Выбрать главу

Неожиданно звенит разбитое окно. За ним другое. Кто их разбил, невозможно понять. Полицейские хватают тех, кто под рукой, и волокут их в фургоны с решетками. Руководитель похода Ральф Абернети пытается успокоить демонстрантов. Когда ему это удается, он обращается к полицейскому начальнику:

— Сообщите судьям, что мы не уйдем отсюда, пока они не выслушают нас.

Проходит час. Проходит другой. Прекращается дождь, и почти сразу же на Вашингтон обрушивается (другого слова не подберешь) жара. 400 демонстрантов стоят перед мраморной лестницей здания Верховного суда. Почти столько же полицейских стоят перед бронзовой дверью.

В толпе демонстрантов движение: кто-то потерял сознание. Не успевают его положить в тень деревьев — падает еще один. Наконец, делегации из 15 человек разрешают войти в бронзовую дверь.

Делегаты возвращаются через 30 минут. Они не нашли в здании ни одного члена суда. Их принимал простой клерк, рядовой чиновник канцелярии.

— Мы убеждали его в том, что, если индейцам запретить рыбную ловлю, они умрут с голода, — рассказывает журналистам один из мексиканцев. — Но наши слова как будто падали в бездонное ущелье.

— Обрекая индейцев на голодную смерть, — говорит Ральф Абернети, — Верховный суд узаконивает геноцид.

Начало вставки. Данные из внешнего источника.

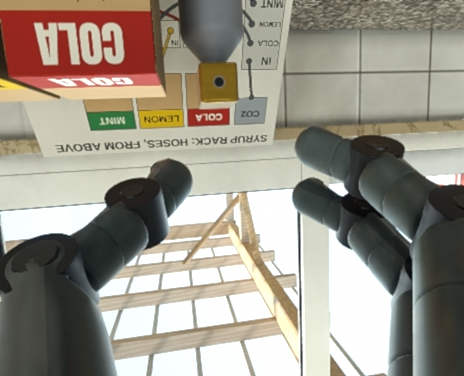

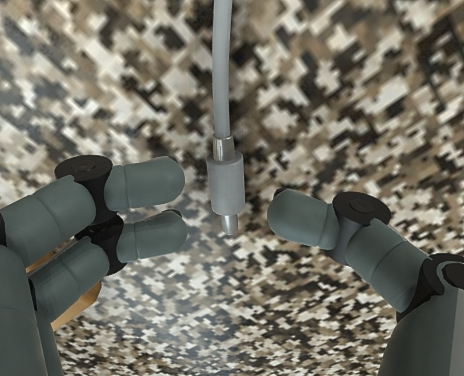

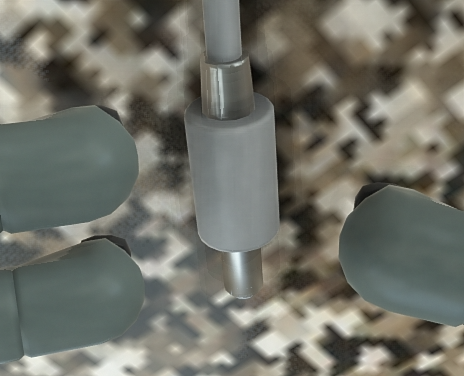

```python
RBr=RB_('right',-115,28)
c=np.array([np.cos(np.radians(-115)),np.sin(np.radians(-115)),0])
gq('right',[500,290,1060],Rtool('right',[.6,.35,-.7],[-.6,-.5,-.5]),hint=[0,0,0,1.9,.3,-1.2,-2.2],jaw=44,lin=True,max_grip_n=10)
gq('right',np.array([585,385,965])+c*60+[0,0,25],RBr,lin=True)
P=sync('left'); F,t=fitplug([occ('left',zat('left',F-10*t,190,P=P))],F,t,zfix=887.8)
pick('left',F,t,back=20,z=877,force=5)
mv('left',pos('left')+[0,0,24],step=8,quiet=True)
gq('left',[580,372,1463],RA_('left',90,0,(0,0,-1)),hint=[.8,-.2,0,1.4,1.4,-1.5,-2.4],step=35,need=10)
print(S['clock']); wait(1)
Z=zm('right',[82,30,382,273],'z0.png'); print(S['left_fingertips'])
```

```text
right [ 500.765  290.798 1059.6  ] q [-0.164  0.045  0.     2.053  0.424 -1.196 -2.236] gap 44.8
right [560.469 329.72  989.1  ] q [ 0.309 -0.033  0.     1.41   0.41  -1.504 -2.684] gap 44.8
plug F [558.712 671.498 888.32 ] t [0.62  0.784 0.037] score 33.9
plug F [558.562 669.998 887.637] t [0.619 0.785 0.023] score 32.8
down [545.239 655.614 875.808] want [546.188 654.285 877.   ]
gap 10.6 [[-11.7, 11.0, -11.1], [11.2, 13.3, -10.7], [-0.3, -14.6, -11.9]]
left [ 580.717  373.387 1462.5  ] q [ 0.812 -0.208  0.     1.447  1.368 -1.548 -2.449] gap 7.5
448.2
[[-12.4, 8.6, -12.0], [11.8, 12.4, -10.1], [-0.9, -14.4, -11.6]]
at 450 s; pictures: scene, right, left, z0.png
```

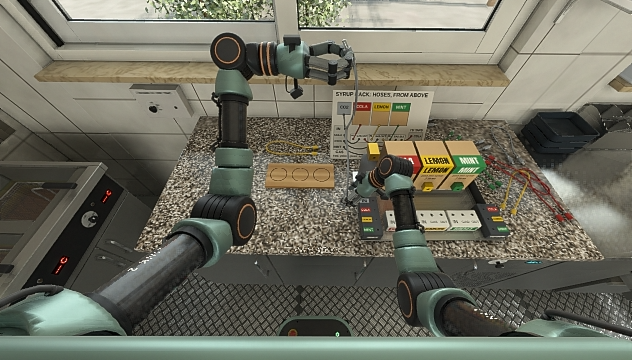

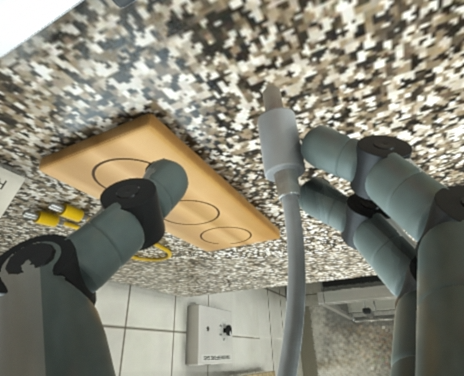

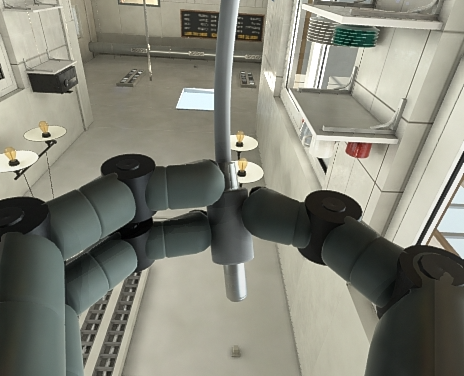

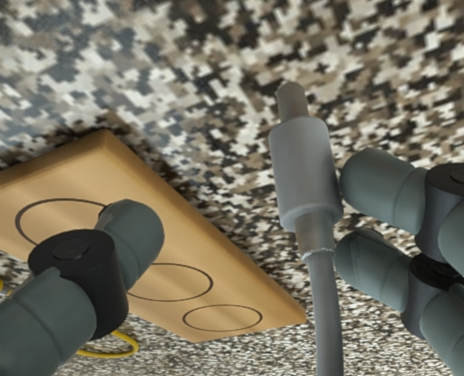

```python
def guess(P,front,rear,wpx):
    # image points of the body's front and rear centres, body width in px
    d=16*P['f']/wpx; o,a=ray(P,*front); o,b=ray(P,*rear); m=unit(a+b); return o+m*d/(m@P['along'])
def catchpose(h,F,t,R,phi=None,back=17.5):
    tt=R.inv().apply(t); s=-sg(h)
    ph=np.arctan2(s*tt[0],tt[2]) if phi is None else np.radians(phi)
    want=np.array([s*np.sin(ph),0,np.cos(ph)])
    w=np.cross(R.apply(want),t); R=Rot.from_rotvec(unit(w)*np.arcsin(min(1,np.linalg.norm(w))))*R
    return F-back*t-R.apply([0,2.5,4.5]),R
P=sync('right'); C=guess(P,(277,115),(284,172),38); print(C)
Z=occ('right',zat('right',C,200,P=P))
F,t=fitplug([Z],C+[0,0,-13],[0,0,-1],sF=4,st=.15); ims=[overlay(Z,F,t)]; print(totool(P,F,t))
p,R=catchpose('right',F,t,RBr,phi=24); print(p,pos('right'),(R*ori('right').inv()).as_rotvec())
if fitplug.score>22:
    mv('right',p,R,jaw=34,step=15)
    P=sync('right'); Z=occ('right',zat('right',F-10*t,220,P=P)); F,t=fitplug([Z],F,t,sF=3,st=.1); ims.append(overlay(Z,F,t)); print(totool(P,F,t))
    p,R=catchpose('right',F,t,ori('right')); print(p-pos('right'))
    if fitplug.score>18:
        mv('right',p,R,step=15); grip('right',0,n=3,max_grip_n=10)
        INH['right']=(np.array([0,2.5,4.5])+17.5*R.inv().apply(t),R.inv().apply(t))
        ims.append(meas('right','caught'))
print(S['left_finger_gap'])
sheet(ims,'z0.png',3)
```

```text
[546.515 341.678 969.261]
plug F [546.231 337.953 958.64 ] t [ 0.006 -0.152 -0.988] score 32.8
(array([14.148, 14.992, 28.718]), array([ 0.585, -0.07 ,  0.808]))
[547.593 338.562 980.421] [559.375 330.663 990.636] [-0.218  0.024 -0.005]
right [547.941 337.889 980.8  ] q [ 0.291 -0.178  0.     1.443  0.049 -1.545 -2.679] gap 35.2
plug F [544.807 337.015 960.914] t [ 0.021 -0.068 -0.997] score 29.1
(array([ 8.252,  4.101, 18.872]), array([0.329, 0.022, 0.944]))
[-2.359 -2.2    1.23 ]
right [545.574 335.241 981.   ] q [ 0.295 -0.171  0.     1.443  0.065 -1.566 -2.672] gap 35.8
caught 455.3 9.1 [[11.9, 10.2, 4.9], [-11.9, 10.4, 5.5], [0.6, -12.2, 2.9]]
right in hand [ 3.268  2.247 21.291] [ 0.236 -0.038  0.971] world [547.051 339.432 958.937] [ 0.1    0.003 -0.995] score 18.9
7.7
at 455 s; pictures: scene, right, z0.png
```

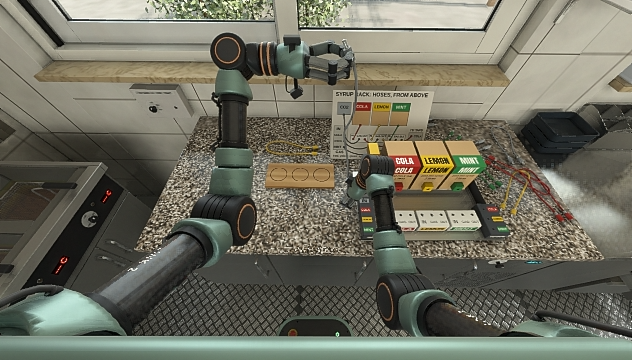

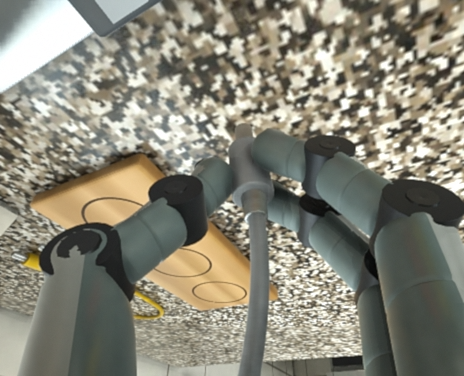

— Все приносится на алтарь монополиям, даже здоровье и жизни детей, — говорит белый шахтер из Аппалачей.

Из толпы репортеров летит вопрос:

— Кто разбил окна?

— Провокаторы, — отвечает Абернети. — Те, кто жаждет всех нас видеть за решеткой. Но мы не спешим в тюрьмы, мы собираемся еще не раз постучать в эту бронзовую дверь.

Над Капитолийским холмом снова появляются дождевые облака. Бьются, хрипят разряды в полицейских радиоаппаратах. Где-то близко снова бушует гроза.

25 июня 1968 г.

Городку бедных у памятника Линкольну была отмерена короткая жизнь. Вчера он был атакован и захвачен полицией. Операция по его захвату продолжалась 80 минут. В плен были взяты около сотни жителей города, в том числе женщины и дети. Не удивляйтесь тому, что я прибегаю к языку военных сводок: другими словами об этом не расскажешь. Да и не я первый употребил военный язык. Еще на дальних подступах к городку полицейский офицер, проверявший мои документы, сказал:

— На вражескую территорию нельзя. Пойдете в третьем эшелоне.

Все это напоминало усмирение какой-нибудь деревни в Южном Вьетнаме. Свыше тысячи полицейских в боевых шлемах и пуленепробиваемых жилетах по сигналу офицера цепью двинулись к фанерному городку. Они шли, пригнувшись, готовые к бою. Карабины наизготовку. На поясах — противогазы, гранаты, дубинки, наручники. Затрещала под сапогами поваленная изгородь: полицейские вступили «на вражескую территорию». Застучали дубинки по стенам фанерных шалашей. Это была настоящая атака.

Город бедных пал без сопротивления. Вместо выстрелов он встретил атакующие цепи песней. Она звучала над фанерным шалашом, усиленная радиодинамиком. Один из полицейских влез на столб и оборвал провода. Песня смолкла. Остался лишь рев самолетов, идущих на посадку на городской аэродром, расположенный поблизости, да треск фанеры, сокрушаемой ударами дубинок.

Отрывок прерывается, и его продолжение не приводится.